While in most categories there was more completed output back in the spring as the administration moved fast, we might perhaps anticipate a surge before the spring 2022 Agenda appears, given that the OMB indicates that the just-passed infrastructure legislation will be the wind beneath administrative wings:

Between this regulatory agenda and the next in spring 2022, agencies will also be developing plans for implementing the Infrastructure Investment and Jobs Act (IIJA), historic legislation to rebuild crumbling infrastructure, create good paying jobs, and grow our economy. These plans will provide greater detail on how agencies will administer new IIJA programs in a manner that delivers meaningful results to all Americans, strengthens American manufacturing, and advances climate resilience. These plans will provide an opportunity for the public to be partners in the implementation of the IIJA—and all government programs. Public engagement in IIJA implementation can only make it better and more responsive to what our families and communities most need.

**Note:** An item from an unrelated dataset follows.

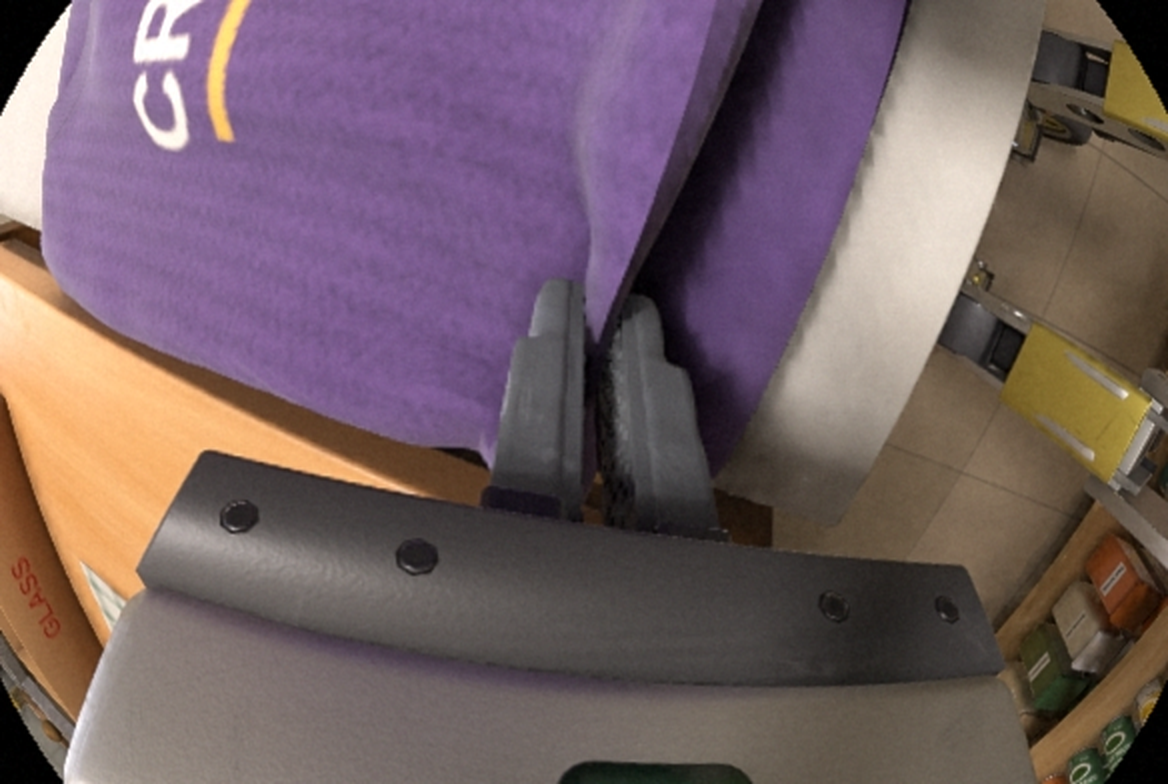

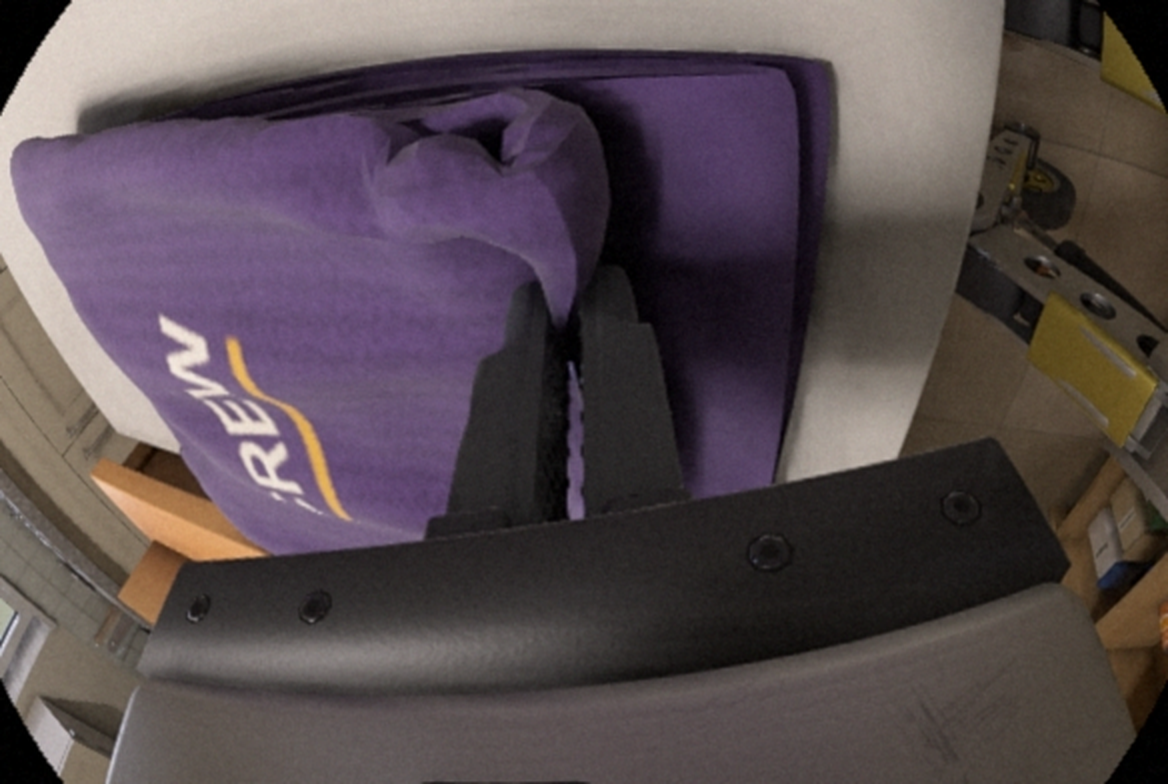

One must expect similar license will be assumed if some version of the Build Back Better plan comes to fruition in the coming days. Already Biden’s spending agenda, reflected in his $6 trillion fiscal budget proposal and across the American Rescue Plan and Build Back Better, is highly regulatory in nature in a manner not captured in the Agenda. The regulatory Agenda assumes less descriptive significance, as spending itself is increasingly regulatory. This transformation and rise of social custodianship is a major issue with which legislators need to grapple as the address the ongoing abuse of crises like the COVID-19 pandemic by policymakers.

The Trump deregulatory campaign was not durable. Biden’s executive orders and legislative and regulatory agenda have seen to that. Tracking the scope of government will increasingly pose a challenge, as the Unified Agenda and other official disclosures fall short as adequate yardsticks for disclosure and measurement of government.